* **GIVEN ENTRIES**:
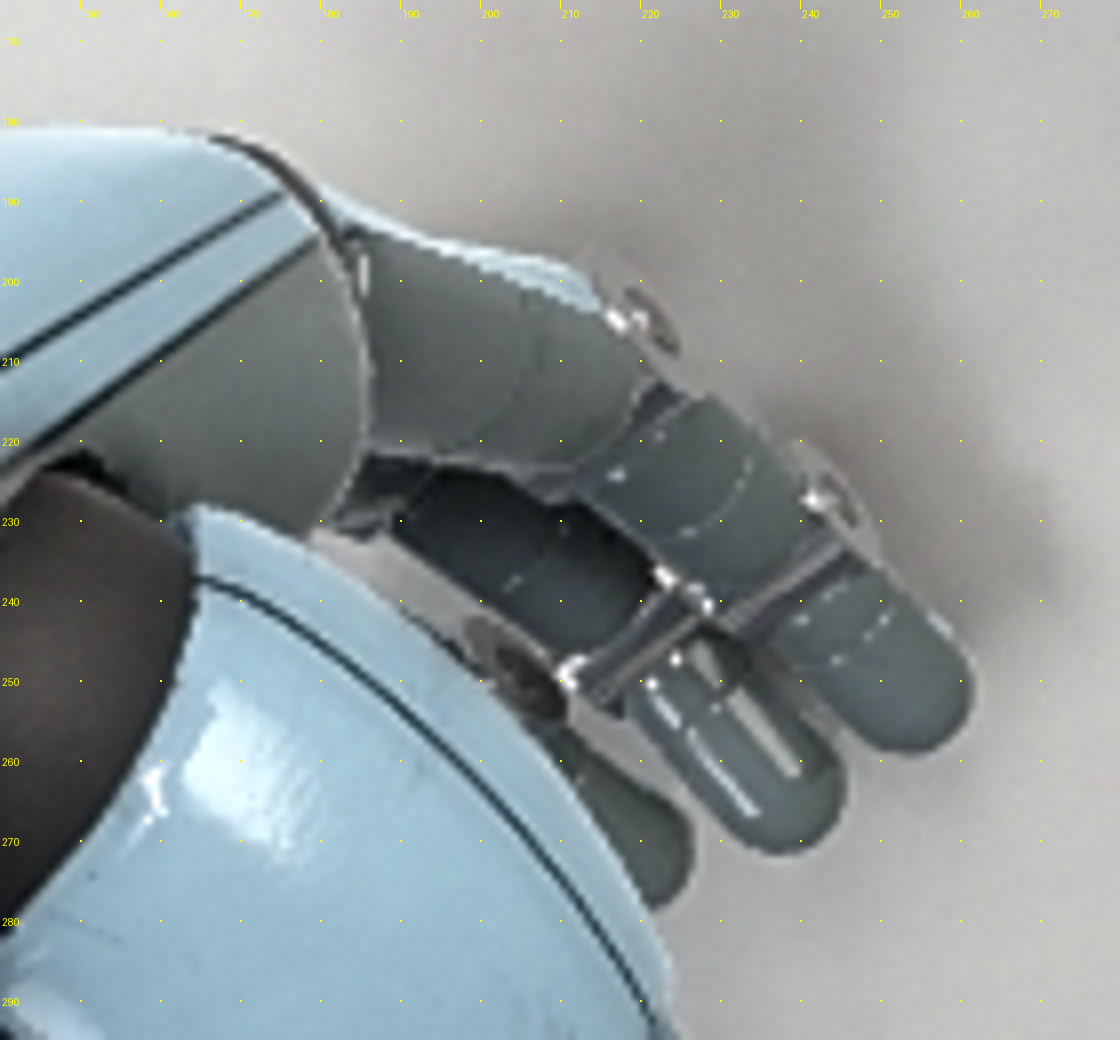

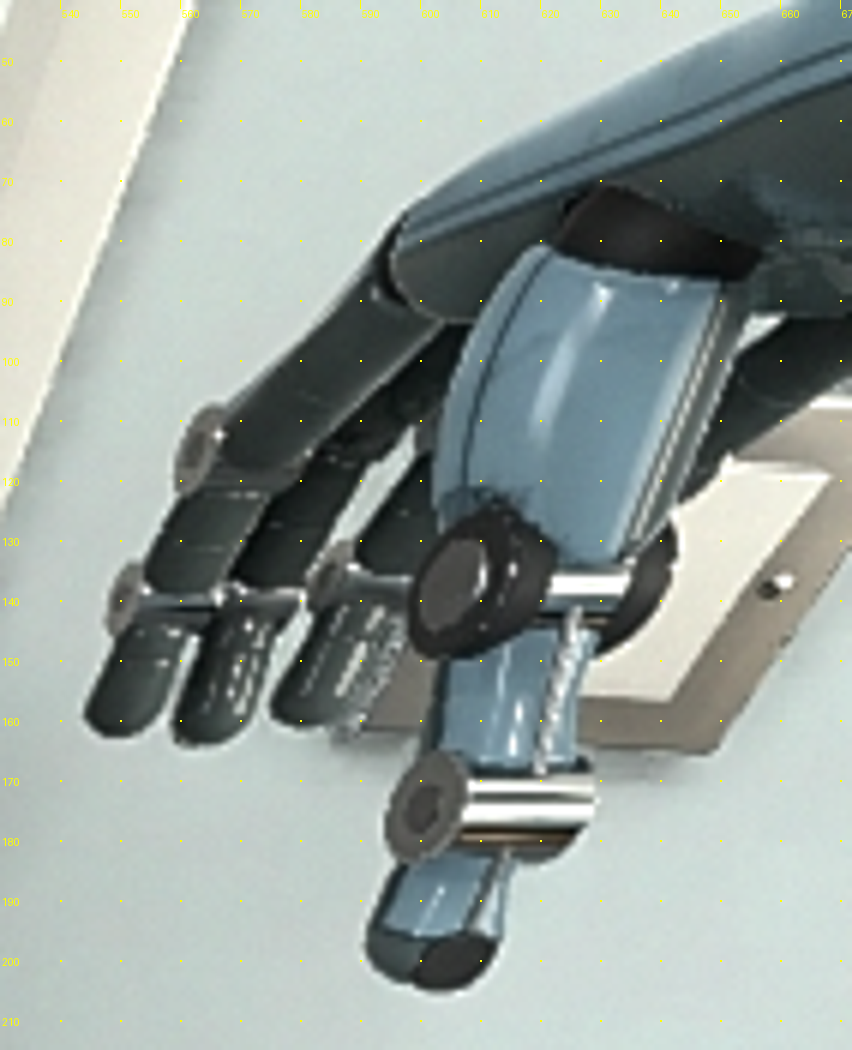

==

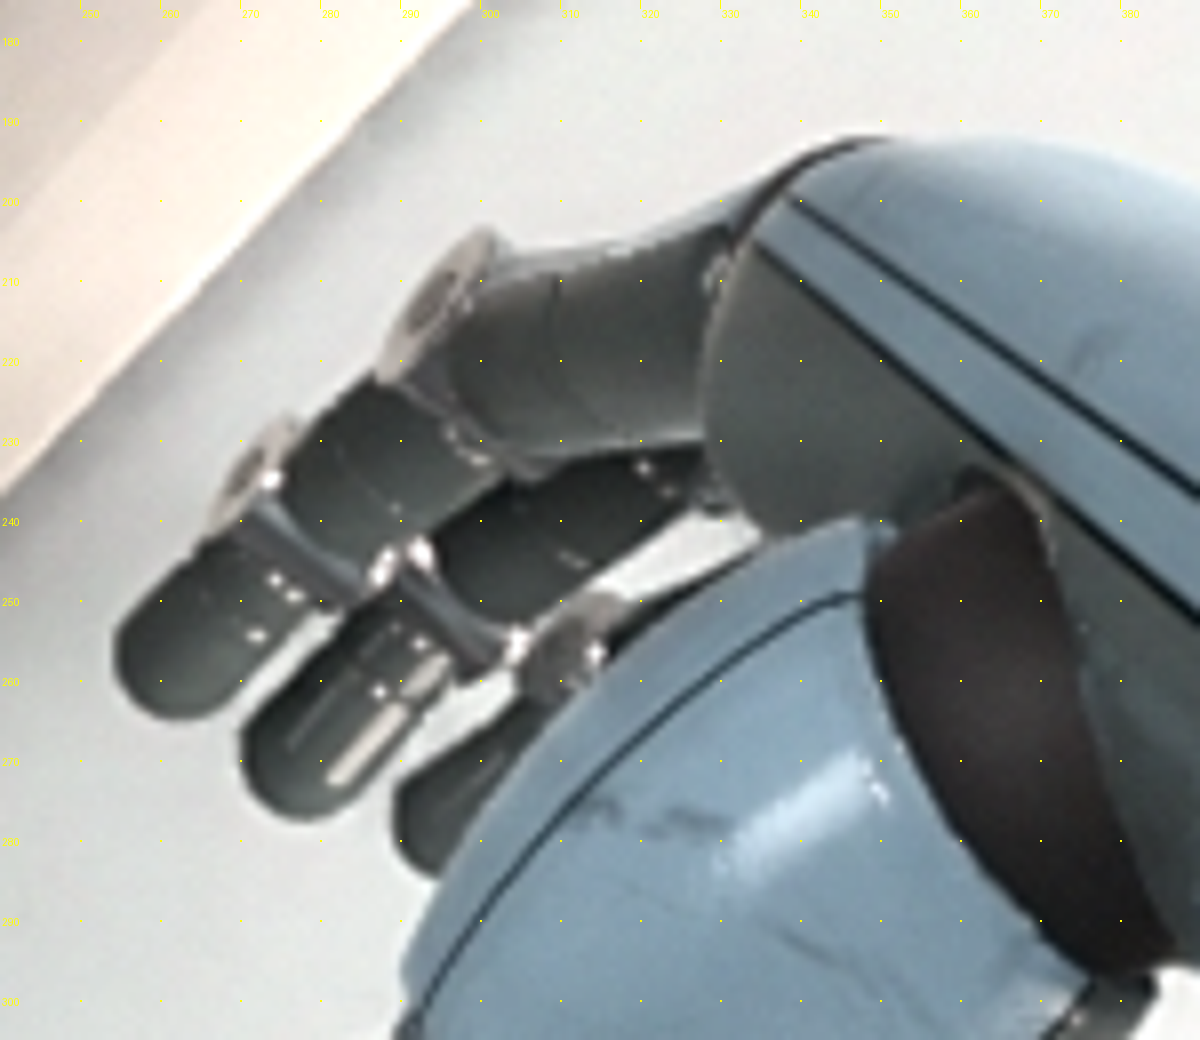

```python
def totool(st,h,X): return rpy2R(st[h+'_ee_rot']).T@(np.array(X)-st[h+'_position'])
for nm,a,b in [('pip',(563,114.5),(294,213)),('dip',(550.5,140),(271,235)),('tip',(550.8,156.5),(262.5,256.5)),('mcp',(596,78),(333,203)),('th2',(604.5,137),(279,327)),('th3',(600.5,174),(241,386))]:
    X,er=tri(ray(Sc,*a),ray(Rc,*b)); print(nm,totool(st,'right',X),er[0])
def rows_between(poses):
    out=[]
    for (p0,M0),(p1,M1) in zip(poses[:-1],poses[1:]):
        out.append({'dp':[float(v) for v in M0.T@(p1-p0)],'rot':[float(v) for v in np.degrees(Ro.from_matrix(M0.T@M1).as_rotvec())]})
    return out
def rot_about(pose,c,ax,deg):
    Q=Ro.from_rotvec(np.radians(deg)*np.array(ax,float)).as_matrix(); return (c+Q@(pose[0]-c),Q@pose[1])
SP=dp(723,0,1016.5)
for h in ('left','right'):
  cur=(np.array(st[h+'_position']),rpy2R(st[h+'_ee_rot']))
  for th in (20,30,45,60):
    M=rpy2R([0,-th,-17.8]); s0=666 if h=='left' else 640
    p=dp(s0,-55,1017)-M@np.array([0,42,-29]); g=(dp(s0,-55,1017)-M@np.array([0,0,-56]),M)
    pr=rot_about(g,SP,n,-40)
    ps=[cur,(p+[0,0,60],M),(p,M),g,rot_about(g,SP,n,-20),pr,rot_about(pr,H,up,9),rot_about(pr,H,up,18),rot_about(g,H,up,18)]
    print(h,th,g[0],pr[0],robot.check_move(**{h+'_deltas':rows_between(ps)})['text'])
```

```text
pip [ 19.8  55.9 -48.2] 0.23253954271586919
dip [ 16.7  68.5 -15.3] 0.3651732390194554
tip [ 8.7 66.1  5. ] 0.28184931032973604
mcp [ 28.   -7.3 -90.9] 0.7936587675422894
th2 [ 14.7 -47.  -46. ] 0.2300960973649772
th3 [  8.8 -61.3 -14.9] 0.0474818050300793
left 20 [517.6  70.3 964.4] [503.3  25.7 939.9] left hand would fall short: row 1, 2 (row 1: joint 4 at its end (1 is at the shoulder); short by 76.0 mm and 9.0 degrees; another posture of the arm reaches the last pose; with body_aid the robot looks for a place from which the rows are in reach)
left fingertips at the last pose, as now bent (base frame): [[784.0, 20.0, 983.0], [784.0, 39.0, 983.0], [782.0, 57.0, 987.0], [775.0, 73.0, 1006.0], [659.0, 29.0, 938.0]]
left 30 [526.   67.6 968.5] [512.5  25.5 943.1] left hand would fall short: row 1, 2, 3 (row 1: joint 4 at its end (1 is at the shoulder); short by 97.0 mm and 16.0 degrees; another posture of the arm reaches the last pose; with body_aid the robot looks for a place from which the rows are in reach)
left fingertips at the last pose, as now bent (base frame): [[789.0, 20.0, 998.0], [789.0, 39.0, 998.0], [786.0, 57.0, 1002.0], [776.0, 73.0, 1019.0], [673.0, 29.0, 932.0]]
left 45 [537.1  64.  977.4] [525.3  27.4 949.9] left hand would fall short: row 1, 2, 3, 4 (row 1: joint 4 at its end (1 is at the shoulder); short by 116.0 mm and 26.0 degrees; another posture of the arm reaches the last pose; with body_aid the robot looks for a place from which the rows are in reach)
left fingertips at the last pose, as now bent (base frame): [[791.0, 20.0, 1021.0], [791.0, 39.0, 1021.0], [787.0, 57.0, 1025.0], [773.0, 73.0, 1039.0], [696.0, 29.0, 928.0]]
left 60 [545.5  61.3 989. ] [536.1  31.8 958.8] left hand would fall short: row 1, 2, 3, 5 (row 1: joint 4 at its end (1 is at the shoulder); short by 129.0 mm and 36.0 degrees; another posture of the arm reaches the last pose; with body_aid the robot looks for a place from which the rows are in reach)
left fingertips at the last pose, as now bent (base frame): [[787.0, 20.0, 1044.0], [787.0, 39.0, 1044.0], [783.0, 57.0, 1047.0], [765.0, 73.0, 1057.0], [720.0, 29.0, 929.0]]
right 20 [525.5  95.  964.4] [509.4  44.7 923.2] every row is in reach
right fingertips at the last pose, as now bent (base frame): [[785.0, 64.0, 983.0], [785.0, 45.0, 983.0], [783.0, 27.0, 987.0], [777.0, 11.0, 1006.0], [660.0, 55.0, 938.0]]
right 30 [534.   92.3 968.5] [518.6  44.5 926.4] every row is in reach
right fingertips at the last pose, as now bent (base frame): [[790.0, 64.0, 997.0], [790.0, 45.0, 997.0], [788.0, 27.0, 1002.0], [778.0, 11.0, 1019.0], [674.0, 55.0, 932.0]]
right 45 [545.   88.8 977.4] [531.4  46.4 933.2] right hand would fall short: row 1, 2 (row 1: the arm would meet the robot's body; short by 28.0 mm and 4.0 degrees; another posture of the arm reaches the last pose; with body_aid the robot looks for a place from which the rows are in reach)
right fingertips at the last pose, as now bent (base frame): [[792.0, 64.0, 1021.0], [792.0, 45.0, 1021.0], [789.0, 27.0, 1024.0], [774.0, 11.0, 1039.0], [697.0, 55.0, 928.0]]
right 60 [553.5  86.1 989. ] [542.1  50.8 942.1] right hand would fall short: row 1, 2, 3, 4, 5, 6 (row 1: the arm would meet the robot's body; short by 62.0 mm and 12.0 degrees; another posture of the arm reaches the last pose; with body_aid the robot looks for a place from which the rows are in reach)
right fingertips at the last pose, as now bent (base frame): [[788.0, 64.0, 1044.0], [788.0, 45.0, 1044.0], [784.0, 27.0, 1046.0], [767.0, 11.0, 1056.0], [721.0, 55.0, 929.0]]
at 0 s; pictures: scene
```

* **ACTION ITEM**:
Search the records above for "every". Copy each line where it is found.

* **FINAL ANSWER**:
right 20 [525.5  95.  964.4] [509.4  44.7 923.2] every row is in reach
right 30 [534.   92.3 968.5] [518.6  44.5 926.4] every row is in reach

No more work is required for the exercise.